7 Daerah jelajah yaitu wilayah yang dikunjungi satwaliar secara tetap karena dapat mensuplai makanan, minum, serta mempunyai fungsi sebagai tempat berlindung/bersembunyi, tempat tidur dan tempat kawin (Boeghey 1973; Pyke 1983; Van Noordwijk 1985 dalam Entebe 2005). Pengertian daerah jelajah (home range) dibedakan dengan daerah inti satwa yang merupakan tempat untuk melakukan kegiatan khusus, seperti tidur, bersarang kawin, dan lain-lain. Territory akan sangat dipertahankan dengan pihak yang bersangkutan (Burt 1949 dalam Entebe 2005). Daerah jelajah satwa dapat berubah-ubah, tergantung kepada pola pergerakan satwa dan jarak tempuhnya, biasanya daerah jelajah tersebut tidak dipertahankan, selain itu daerah jelajah satwa merupakan bagian penting dari populasi satwa, karena selain mencerminkan sifat satwa juga mencerminkan kondisi habitat dimana satwa itu berada.
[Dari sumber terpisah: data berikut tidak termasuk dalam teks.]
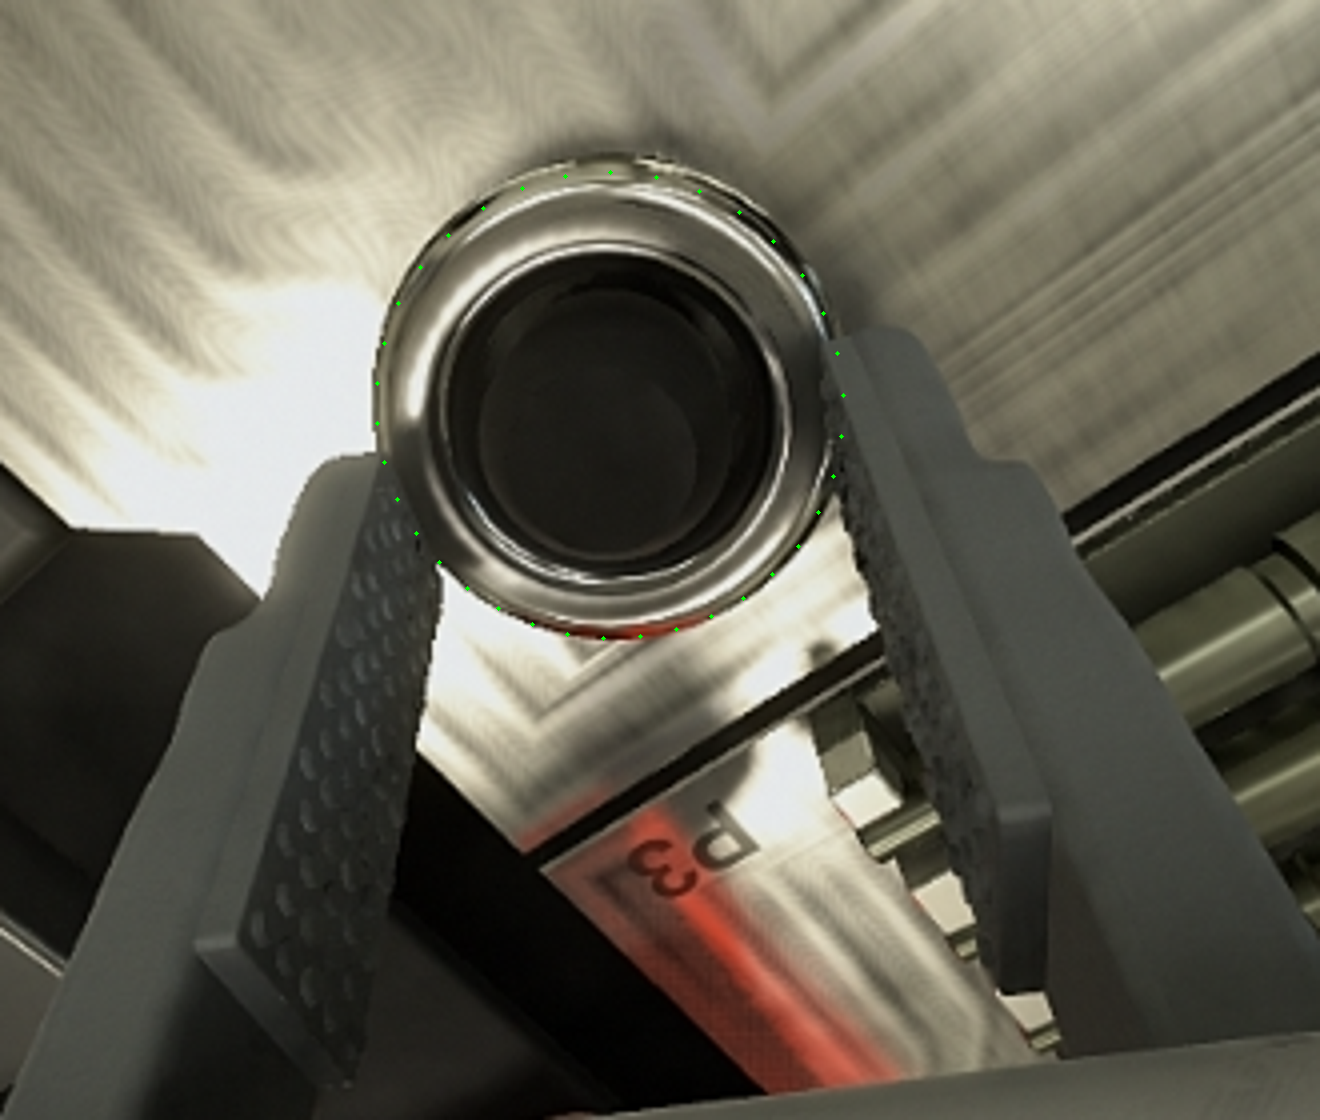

Luas wilayah daerah jelajah sangat tergantung dengan ukuran tubuh satwaliar baik dari golongan herbivora maupun karnivora (Mace et al. 1983). Terdapat tiga aspek perilaku yang menyangkut kehadiran satwa dengan posisi tertentu di tempat dan pada saat pengamatan dilakukan, yaitu: organisasi sosial, pola pemanfaatan ruang dan pola pemanfaatan waktu. Ketiga aspek ini mempengaruhi keberadaan satwa yang teramati, sehingga pengamat dapat mengelola ketiga aspek ini dengan baik (Santosa 1993). 2.5. Dampak Pembalakan Terhadap Kehidupan Satwaliar Pembalakan intensif sangat berpengaruh terhadap kerusakan struktur hutan terutama di kawasan hutan yang persentase komersialnya tinggi (Whitmore 1982 dalam Yusuf 1998). Haryanto (1987) juga berpendapat bahwa kegiatan pembalakan dengan sistem mekanis secara intensif menyebabkan tumbuhnya jenis-jenis pionir secara dominan, seperti Macaranga spp., Mallotus spp., dan Anthhocephalus spp.. Hal ini berarti menandakan rusaknya struktur hutan, yang berarti rusaknya habitat berbagai jenis satwaliar yang ada didalamnya. Pengaruh perubahan kondisi habitat akibat pembalakan terhadap satwaliar bervariasi menurut tingkat perubahan dan kemampuan beradaptasi jenis. Di areal bekas pembalakan yang bebas dari gangguan memegang peranan penting dalam

8 memperkecil pengaruh negatif tersebut. Rinaldi (1985) dalam Yusuf (1998) berpendapat bahwa di Way Kambas Siamang dapat beradapatasi dengan baik pada kondisi vegetasi tanpa strata A yang didominasi oleh jenis-jenis yang berfamili non Dipterocarpaceae. Begitu juga hasil penelitian Haryanto (1987) Hylobates muelleri dan Presbytis rubicunda yang sanggup beradaptasi dengan baik pada areal dengan strata yang lengkap. Berdasarkan penelitian yang dilakukan oleh Effendi (1985) dan Lumme (1994) di HPH menunjukan terjadinya penurunan populasi bagi beberapa jenis seperti Beruang (Helarctos malayanus) dan Tapir (Tapirus indicus) di daerah Sumatera dan Babi rusa (Babyrousa babyrusa) di daerah Sulawesi. Namun beberapa jenis lainnya tampak tidak terpengaruh dengan adanya kegiatan ini seperti: Babi hutan (Sus spp.), Surili (Presbytis aygula), Tupai (Tupaia javanica) serta Siamang (Hylobates syndactylus).